One can buy a lot in the supermarket, but not hope!
A thermometer in the proverbial mouth of society would measure a high temperature. We are all feverish. Psychiatrist Dirk De Wachter calls our society 'borderline'. Are we aware of a kind of collective delusion? 'Hypermarkets', that offer up to 30.000 articles, have increased their turnover greatly, have multiplied it. A good and strong pupil who perfectly meets our economic model of better, faster... and always more.
The supermarket is a temple of consumption.
Every product cries out to be bought. With an aggressiveness that borders on hysterical, our advertising boys try to convince us that margarine produces a more harmonious family life and that coca cola creates friendships. They shamelessly use insights of psychology to encourage people to consume. And they do not spare anyone, not even children.
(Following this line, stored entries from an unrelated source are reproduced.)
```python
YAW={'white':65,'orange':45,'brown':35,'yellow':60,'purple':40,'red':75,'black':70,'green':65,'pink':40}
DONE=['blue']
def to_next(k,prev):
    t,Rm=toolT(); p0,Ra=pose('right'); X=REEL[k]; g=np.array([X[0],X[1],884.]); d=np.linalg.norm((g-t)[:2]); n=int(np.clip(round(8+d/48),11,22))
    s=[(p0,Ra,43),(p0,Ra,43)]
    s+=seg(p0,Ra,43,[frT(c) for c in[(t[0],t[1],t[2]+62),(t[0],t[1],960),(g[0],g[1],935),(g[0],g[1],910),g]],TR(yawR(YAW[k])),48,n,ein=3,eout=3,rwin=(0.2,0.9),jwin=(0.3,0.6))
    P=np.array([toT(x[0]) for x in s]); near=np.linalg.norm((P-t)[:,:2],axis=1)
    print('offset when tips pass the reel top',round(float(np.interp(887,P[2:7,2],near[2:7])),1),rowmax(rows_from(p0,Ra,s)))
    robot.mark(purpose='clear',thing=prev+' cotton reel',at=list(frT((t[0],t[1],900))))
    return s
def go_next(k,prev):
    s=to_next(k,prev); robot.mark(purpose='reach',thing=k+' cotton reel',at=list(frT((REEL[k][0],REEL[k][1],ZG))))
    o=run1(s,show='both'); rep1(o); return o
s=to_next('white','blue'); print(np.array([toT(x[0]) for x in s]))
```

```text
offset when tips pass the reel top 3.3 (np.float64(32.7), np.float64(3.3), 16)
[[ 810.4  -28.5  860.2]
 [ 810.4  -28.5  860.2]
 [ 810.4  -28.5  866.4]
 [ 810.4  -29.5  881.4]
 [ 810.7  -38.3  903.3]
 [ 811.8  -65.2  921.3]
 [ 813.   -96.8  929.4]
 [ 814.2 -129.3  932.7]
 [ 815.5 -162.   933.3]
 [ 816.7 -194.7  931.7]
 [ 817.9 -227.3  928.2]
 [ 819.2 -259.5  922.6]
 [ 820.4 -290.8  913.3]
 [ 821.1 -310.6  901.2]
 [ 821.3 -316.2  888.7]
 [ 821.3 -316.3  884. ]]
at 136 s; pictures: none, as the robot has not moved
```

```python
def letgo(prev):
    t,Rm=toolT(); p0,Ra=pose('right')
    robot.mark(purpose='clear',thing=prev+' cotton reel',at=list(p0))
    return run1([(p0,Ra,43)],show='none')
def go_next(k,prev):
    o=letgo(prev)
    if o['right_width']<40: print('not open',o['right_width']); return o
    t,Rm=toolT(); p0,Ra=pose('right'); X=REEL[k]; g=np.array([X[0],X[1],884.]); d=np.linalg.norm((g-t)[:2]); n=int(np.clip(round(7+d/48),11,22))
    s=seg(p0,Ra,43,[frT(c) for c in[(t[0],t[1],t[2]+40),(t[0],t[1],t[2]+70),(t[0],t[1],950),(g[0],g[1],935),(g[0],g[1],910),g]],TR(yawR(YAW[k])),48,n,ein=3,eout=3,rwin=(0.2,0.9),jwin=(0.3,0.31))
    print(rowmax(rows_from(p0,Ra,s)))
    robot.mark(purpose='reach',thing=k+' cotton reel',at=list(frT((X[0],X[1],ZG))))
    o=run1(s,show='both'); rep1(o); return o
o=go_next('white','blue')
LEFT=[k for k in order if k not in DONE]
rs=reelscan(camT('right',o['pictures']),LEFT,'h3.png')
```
The energy that is required of human beings to produce 30.000 articles, to distribute them and to sell them is colossal. This whole chain mobilizes gigantic forces and realizes this with such passion, that it betrays the conviction that to produce and consume material things will give us what we are looking for.
Does it still surprise you that we are drawn into consumption with forever stronger stimuli, at the cost of other things?
It is a kind of psychological materialism that makes that we are more preoccupied with 'having' than 'being'. If there even is time for 'being'. Recently a study with 8000 students at the Catholic University of Leuven in Belgium has shown that 1/7 has serious emotional problems: fear, depression, suicidal thoughts. Philosopher and author Hein Stufkens said in an interview:
"People that think about suicide, do not really want to stop living, they want to stop living 'in this way.' They want to live differently. They are looking for real life."
These are hard facts that we are strongly ego-centric. Isn't it high time that we look beyond the borders of the ego? One can maybe buy a lot in the supermarket, but you do not buy friendship there, no hope and no trust. Just like it is impossible to buy happiness, which is a good thing!